SETTE – Il Corriere della Sera
E adesso, la parola ai giudici
Persino gli arbitri di calcio potranno spiegare i motivi delle loro decisioni dopo una partita. Mentre i magistrati continuano a non farlo. Con effetti disastrosi
di Luigi Ferrarella
Dom.27 – Spiegare una decisione appena dopo che la si è presa? Persino
gli arbitri di calcio ormai si avviano a farlo per favorire “un clima di serenità nel quale si eliminino finalmente le polemiche dal mondo del calcio”, i giudici delle sentenze invece ancora no. A partire dalla prossima stagione, ha prospettato il presidente dell`Associazione italiana arbitri, Marcello Nicchi, anche le giacchette nere alla fine delle partite di pallone forse avranno la
possibilità di parlare in tv: «Non ci siamo lontani, è un discorso in via sperimentale ma, se continua, non è escluso, anzi è probabile, che dal prossimo anno due o tre arbitri vengano a parlare dopo la partita».
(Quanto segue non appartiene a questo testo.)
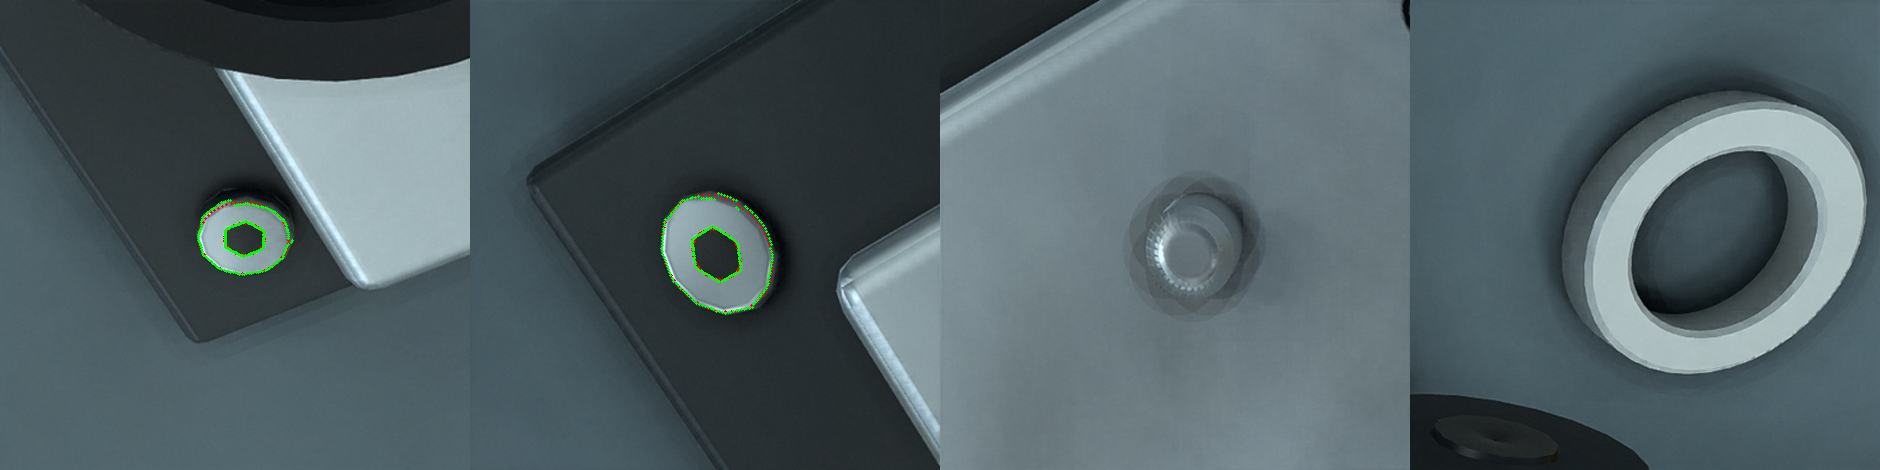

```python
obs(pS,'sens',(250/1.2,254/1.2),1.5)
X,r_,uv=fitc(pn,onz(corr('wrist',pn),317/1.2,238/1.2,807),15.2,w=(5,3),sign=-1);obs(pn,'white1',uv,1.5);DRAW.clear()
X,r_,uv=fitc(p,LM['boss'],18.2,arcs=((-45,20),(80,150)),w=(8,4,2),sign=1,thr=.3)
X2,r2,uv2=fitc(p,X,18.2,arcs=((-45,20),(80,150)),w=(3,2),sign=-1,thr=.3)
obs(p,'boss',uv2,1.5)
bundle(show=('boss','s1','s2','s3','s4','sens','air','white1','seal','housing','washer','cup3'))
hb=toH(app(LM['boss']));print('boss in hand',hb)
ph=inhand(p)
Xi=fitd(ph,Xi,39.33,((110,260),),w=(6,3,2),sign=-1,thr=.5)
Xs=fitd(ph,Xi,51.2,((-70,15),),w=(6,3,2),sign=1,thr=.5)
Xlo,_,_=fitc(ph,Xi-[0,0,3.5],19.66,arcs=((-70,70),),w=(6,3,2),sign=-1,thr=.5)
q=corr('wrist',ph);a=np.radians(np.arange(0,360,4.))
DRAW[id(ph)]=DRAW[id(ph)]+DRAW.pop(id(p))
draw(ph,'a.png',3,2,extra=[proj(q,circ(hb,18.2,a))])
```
Trasporre questa prospettiva dal calcio alla giustizia può sembrare una bestemmia o una boutade, e invece sarebbe una rivoluzione di ecologia del dibattito pubblico sui processi. Oggi a trasformarlo in un imbarazzante “bar sport” (peraltro con minore competenza specifica sui processi di quanta ne avessero sul pallone gli ospiti del Processo di Biscardi) è paradossalmente
la combinazione tra i meccanismi formali del decidere giudiziario e le
mentalità e prassi dei magistrati storicamente indisponibili a spiegarlo. Così lo schema – disastroso per le ricadute che ha su imputati e vittime, su magistrati e avvocati, sull`opinione pubblica, e in definitiva sulla percezione (che in parte diventa anche “legittimazione”) sociale della giustizia – si ripete sempre uguale in quattro atti a metà tra dramma e farsa.
Primo atto: il giudice monocratico o il collegio giudicante pronuncia il dispositivo della sentenza, spesso poco comprensibile ai non addetti ai lavori, e fissa il deposito delle motivazioni in genere entro 90 giorni.
Secondo atto: nell`assenza quindi delle motivazioni, si scatenano in tv e sui giornali non solo i tentativi cronachistici in buona fede di ricostruire da pochi dettagli l`iter del ragionamento sfociato in quella decisione, ma anche le interpretazioni più ardite, le letture del verdetto più strampalate, le strumentalizzazioni più incredibili, favorite dal fatto che tanto ciascuno può dire quello che vuole senza essere smentito, sbertucciato o quantomeno contraddetto.
Terzo atto: si apre un surreale dibattito collettivo, nel quale l`opinione pubblica matura e cristallizza le proprie idee sulla base dei ragionamenti campati per aria che le vengono proposti. Quarto atto: arrivati i tre mesi, i giudici depositano le motivazioni della sentenza e nessuno (tranne qualche cultore della materia) le legge più, giornali e tv colpevolmente le ignorano in quanto ormai “vecchie” e superate, ed è già ora di un altro tema e di
un altro processo e di un`altra infornata di commenti a capocchia.
LETTURA DEL DISPOSITIVO. Eppure basterebbe poco. Basterebbe che i magistrati un po-parlassero”. Invece di parlare come oggi non sempre assennatamente (ad esempio nel chiacchiericcio togato di tante trasmissioni tv sui casi di cronaca nera, nelle interviste e negli interventi su fatti di politica o su questioni non di loro competenza, nelle autobiografie spesso
tendenti all`autoesaltazione), basterebbe ribaltare il tabù secondo il quale “il
magistrato parla solo con le sentenze” e riscoprirne l`autentico valore: e quindi sperimentare o che i giudici scadenzino e organizzino il proprio lavoro in modo da essere in grado di depositare le motivazioni di una sentenza contestualmente già alla lettura del dispositivo (magari con l`accorgimento di qualche modifica procedurale sui termini per le impugnazioni difensive), o che altrimenti accanto al dispositivo emettano alle parti anche una stringata comunicazione ufficiale contenente una almeno sommaria indicazione
degli elementi di fatto fondanti la decisione e dei principi di diritto che
l`hanno determinata.
Qualcosa di simile avviene già in Cassazione con lo strumento della “informazione provvisoria” sulle sentenze più importanti delle Sezioni Unite, che già la sera in cui adottano una decisione, in attesa delle motivazioni cesellate poi nel tempo necessario, cominciano a orientare gli operatori sul principio di diritto affermato. Certo è più facile farlo su un principio di diritto (materia delle Sezioni Unite di Cassazione) che su un fatto. Ma è davvero così impossibile trovare un modo anche per le sentenze di merito?